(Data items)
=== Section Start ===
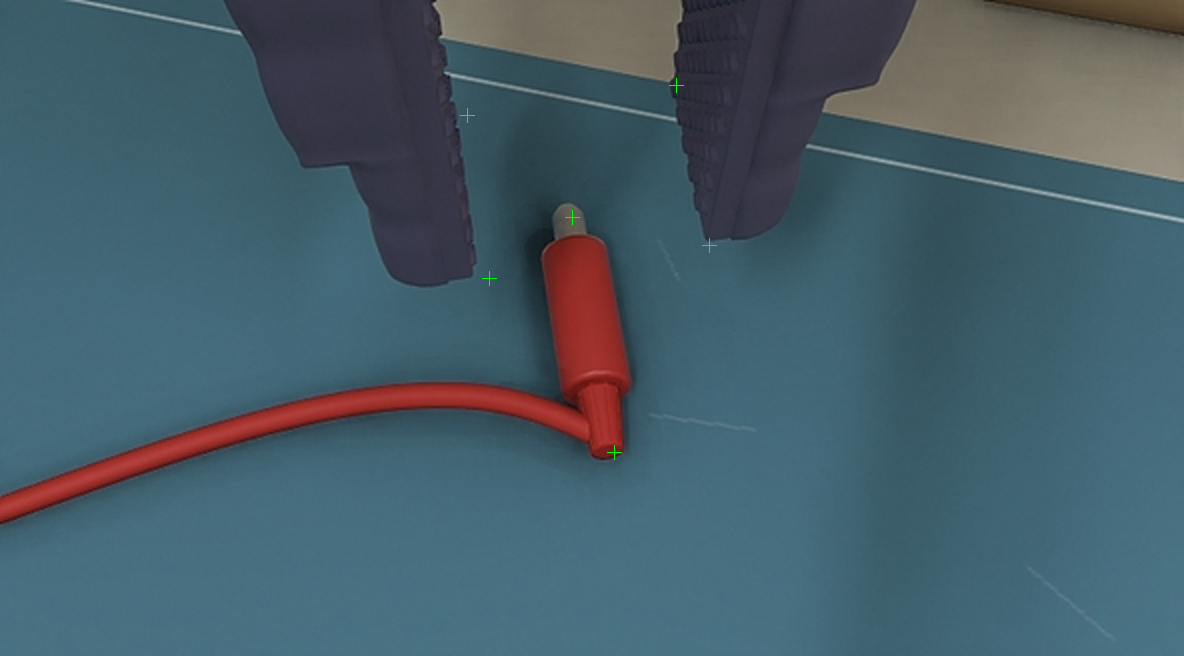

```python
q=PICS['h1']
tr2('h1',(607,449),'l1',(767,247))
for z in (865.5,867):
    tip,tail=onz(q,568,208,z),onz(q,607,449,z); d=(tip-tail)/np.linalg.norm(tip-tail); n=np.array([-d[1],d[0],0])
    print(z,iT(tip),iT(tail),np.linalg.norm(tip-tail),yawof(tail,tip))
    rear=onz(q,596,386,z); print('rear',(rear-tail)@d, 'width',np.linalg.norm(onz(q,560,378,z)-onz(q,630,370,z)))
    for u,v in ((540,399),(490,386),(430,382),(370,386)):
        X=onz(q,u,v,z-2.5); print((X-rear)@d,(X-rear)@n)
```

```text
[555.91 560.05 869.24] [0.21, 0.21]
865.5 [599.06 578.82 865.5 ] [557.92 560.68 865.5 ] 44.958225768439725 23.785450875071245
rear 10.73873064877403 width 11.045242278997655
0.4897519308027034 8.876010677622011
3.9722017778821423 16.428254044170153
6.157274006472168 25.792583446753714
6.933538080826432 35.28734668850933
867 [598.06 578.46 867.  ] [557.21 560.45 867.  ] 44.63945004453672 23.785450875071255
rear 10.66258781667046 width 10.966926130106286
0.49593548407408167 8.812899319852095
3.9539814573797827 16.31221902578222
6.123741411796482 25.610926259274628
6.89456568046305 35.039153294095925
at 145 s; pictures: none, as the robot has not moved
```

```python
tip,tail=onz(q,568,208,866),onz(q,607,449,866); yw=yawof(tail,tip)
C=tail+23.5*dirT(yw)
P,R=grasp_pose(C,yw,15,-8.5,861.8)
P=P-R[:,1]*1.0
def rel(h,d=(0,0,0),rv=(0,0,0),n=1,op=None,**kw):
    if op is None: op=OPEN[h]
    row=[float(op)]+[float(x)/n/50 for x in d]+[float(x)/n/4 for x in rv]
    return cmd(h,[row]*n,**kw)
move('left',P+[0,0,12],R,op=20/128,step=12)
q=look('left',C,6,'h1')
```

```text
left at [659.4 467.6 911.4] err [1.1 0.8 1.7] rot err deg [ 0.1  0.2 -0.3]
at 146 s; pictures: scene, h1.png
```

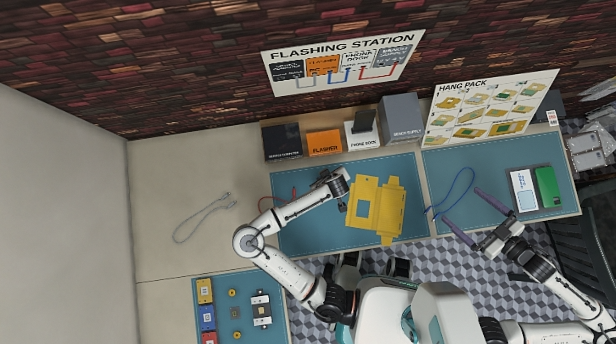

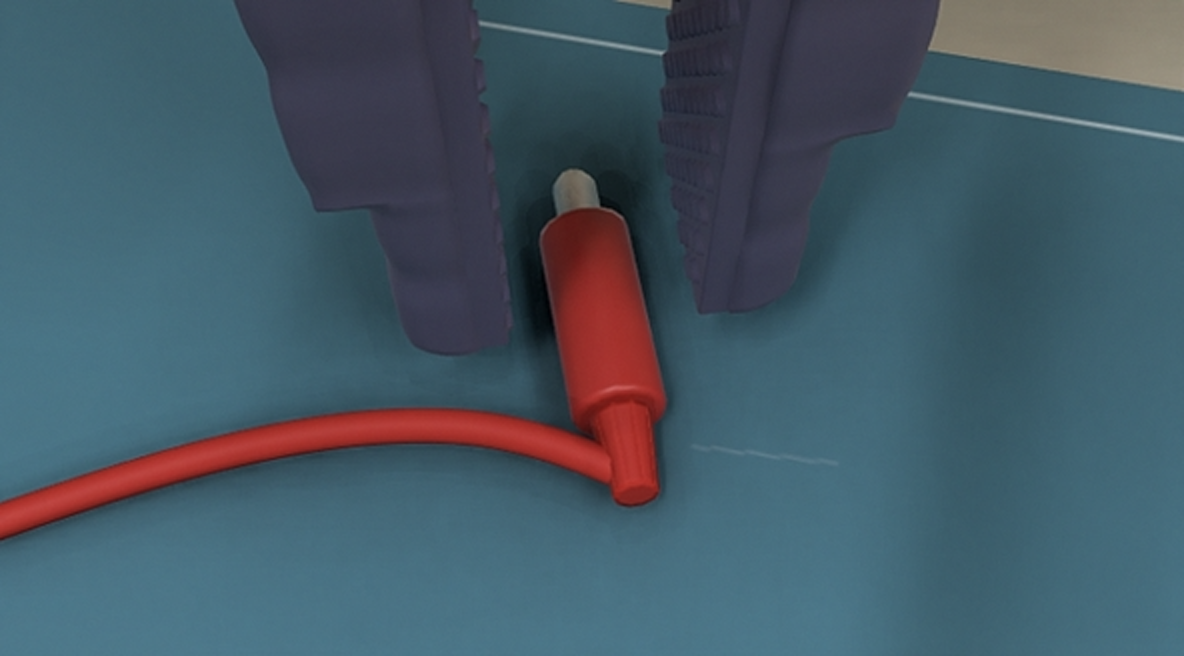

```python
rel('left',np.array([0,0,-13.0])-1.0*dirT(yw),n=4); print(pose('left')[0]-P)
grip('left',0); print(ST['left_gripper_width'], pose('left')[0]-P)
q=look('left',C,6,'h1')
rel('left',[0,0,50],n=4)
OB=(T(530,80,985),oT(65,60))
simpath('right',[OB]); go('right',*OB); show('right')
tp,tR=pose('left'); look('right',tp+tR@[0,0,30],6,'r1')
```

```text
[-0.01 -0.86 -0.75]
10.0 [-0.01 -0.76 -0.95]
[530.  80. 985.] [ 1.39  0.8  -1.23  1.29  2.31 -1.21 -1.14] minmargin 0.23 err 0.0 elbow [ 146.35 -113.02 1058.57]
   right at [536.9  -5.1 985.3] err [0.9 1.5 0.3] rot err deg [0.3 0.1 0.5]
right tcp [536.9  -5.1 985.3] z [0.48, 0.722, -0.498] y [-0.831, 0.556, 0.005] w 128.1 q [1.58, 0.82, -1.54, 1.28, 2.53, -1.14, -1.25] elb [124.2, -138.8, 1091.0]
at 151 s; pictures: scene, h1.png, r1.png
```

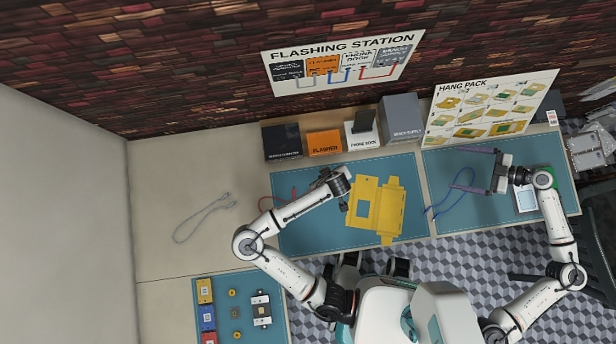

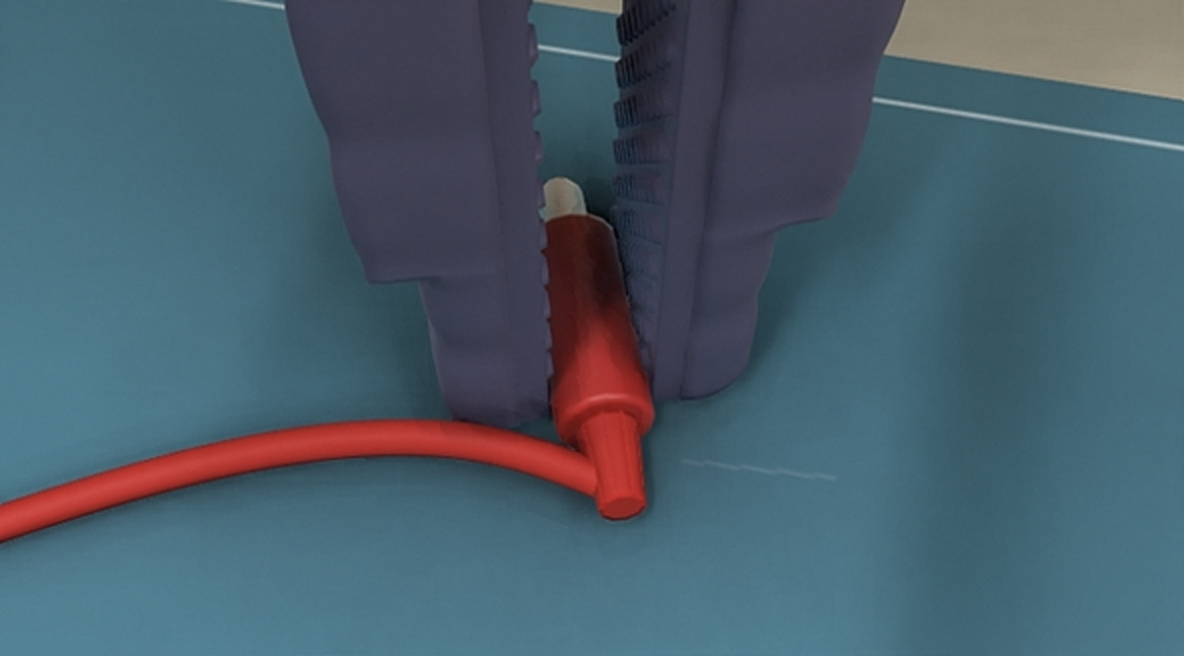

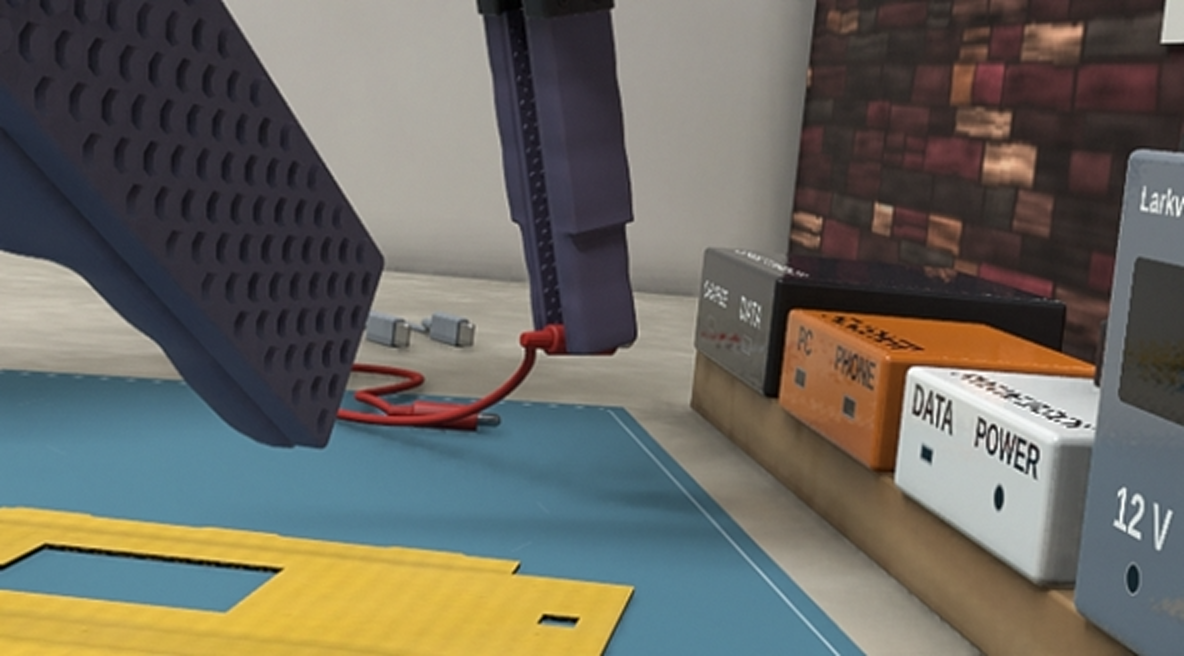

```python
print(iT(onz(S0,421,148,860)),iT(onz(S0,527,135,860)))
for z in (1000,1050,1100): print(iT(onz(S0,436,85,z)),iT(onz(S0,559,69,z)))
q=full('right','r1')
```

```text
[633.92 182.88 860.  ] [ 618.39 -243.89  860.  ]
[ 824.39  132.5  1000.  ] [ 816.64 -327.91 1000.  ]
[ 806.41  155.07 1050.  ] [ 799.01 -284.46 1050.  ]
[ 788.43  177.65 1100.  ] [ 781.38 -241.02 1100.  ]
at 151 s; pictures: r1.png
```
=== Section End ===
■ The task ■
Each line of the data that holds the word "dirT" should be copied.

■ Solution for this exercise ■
C=tail+23.5*dirT(yw)
rel('left',np.array([0,0,-13.0])-1.0*dirT(yw),n=4); print(pose('left')[0]-P)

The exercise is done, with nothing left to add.